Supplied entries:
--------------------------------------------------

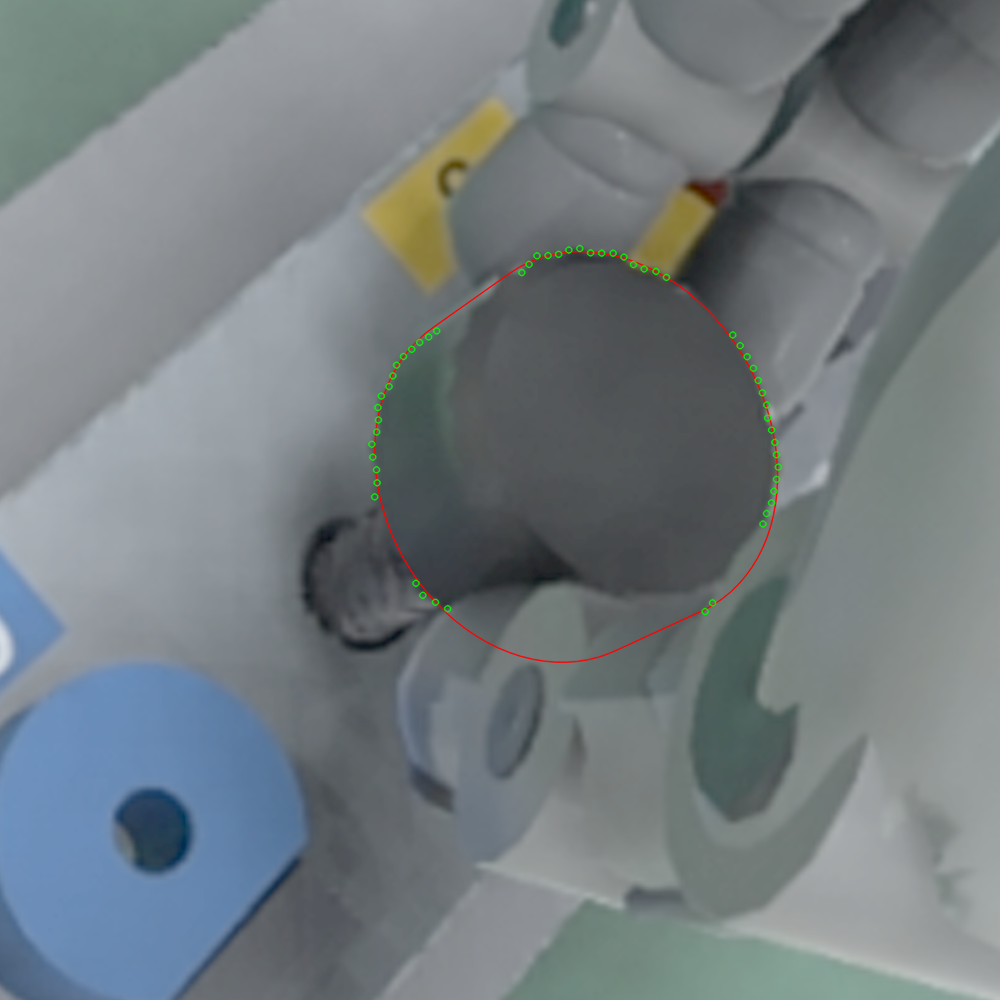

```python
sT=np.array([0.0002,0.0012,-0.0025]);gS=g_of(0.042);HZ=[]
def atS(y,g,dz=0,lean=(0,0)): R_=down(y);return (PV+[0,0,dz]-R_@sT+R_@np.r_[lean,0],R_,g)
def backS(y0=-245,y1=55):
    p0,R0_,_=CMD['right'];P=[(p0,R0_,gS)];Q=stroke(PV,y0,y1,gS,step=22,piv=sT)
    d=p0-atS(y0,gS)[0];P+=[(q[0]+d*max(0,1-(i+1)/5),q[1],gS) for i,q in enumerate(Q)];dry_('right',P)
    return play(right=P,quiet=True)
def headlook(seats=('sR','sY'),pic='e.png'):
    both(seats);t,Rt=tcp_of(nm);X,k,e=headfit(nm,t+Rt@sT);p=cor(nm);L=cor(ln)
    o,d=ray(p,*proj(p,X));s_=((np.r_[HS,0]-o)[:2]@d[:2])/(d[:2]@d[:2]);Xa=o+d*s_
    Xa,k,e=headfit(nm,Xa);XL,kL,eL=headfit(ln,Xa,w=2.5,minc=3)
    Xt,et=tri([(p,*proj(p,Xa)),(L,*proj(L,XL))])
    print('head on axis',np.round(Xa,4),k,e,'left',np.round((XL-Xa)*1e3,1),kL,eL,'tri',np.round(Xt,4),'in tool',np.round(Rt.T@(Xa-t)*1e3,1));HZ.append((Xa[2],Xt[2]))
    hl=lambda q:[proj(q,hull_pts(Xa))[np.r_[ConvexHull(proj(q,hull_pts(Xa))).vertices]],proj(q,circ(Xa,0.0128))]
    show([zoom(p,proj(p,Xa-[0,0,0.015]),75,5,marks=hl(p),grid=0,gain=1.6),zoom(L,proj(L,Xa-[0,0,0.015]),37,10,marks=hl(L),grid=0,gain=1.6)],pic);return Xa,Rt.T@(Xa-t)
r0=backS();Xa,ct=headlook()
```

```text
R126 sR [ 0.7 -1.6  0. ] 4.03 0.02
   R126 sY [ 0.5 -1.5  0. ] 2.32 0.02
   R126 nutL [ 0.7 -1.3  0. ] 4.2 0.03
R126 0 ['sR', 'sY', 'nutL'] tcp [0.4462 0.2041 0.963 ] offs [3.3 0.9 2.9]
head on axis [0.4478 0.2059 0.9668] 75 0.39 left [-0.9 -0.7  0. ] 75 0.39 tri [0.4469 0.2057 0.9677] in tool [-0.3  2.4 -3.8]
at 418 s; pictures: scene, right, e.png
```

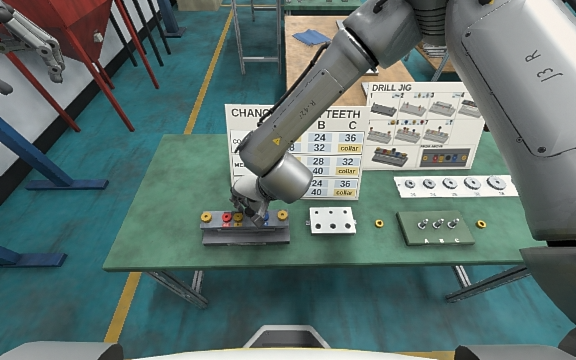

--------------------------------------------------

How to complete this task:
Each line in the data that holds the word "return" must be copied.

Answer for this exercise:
def atS(y,g,dz=0,lean=(0,0)): R_=down(y);return (PV+[0,0,dz]-R_@sT+R_@np.r_[lean,0],R_,g)
    return play(right=P,quiet=True)
    show([zoom(p,proj(p,Xa-[0,0,0.015]),75,5,marks=hl(p),grid=0,gain=1.6),zoom(L,proj(L,Xa-[0,0,0.015]),37,10,marks=hl(L),grid=0,gain=1.6)],pic);return Xa,Rt.T@(Xa-t)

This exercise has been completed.